Getting WordPress To Work (My Hosting Gripes)
April 20th, 2008 by Marie-Lynn Richard in Blogging 101, Review, WordPress, WordPress HostingIn the past week I have pondered the question: “How much time is too much time to spend getting something to work?” It seems like I have spent most of the week trying to get things to work, most of it time I will never get back. Often, when it is for me, I seek out an alternative, make something from scratch or postpone it indefinitely. When it is for a client I have to be more careful about when I draw the line. If it doesn’t work, how much time should I spend hacking it to work when doing so obviously “voids the warranty”. But that is a whole other subject.
This week I learned that not all hosting works with WordPress not matter what hosting companies sell you on.
I have a client who is hosted on Yahoo Small Business and he hadn’t noticed that his RSS feeds don’t work.

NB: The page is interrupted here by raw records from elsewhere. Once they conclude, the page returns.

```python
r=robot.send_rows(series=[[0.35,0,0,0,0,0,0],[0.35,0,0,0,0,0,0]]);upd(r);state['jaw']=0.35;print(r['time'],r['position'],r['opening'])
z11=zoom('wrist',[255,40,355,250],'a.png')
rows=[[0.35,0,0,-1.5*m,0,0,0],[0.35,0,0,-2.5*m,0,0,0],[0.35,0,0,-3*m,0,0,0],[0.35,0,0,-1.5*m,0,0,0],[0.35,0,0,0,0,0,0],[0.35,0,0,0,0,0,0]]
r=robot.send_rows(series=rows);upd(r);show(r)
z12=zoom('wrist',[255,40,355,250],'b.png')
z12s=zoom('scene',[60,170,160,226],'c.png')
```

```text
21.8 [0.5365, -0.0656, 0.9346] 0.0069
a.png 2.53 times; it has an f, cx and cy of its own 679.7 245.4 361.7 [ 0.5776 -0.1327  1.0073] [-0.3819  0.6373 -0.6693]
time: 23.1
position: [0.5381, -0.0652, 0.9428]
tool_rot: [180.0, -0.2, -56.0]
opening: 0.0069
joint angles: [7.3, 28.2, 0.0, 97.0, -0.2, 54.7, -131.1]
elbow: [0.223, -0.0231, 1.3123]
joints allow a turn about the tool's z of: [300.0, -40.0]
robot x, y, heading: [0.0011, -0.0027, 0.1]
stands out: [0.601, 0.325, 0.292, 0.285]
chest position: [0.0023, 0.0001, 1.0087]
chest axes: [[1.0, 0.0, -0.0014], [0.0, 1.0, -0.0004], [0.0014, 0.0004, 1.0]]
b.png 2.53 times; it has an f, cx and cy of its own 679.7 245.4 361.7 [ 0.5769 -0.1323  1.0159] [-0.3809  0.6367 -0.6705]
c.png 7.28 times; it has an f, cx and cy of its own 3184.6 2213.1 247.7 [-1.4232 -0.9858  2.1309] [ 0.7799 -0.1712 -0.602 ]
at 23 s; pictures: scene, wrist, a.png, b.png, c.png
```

Of course if you have a blog with no valid RSS feed, very few people will be able to pick you up. Yahoo promotes a plan at less than 9$ a month for hosting that support WordPress in one click.
This one click installs a crack version of WordPress 2.3.2 with permanently active plugins that promote Yahoo!’s services over others. I suspect this is killing the regular feed but I couldn’t find documentation about it.
Officially Yahoo! is NOT recommended by WordPress for hosting anymore but the articles promoting the fact that it used to be are still coming out first in Web searches.
I convinced my client to move to my own hosting service because of the shady plugin situation and also because Yahoo! Small Business hosting in painfully slow. It takes me 35 seconds to log into the dashboard! I have never had trouble running blogs off 1&1 and host all my beginner blogger friends and non-profits on my own developer account. I find it’s easy for my clients to find their way around the slick management interface (much easier than CPanel). One thing that is interesting with 1&1 is that the hosting is very generous with domain pointing, databases and even free domains included. The 1&1 Home package has 2 domains included with others being 6.99$ per year. You can build a blogging empire with an account costing as little as 40$ a year. Right now this plan is free for 3 months with no cost to setup.
I love having alternatives.
As an experiment I subscribed myself and one of my clients to A Small Orange. I had been a client before and never really used the account to its full potential. I like that company nonetheless. They offer quick competent support via e-mail with people who never make you fell like you are dumb for asking a question. I could not get WordPress installed because of a permission issue. Incorrect permissions prevent you from being able to edit your code or plugin files and don’t allow for SEO-friendly permalinks to be used. I tried installing WordPress every which way it could be done (manually, Fantastico, SSH, etc.) to no avail. I tried to fix the permissions manually after the install. I followed the clear and quick instructions I got from customer service to a tee and still failed to make WordPress work. I looked into the forum and tried implementing the tips I found there but failed miserably and informed the support that I reached my limit and would like a refund. I gave it a day of back and forth and that is a VERY long time by my standards. I figured if I found the solution I would put all my clients on ASO by default as the price cannot be beat.
I am used to installing and configuring WordPress in 15-30 minutes and that is why I charge very little for doing it for others. I’d rather spend my time fixing complicated problems or customizing WordPress than installing it.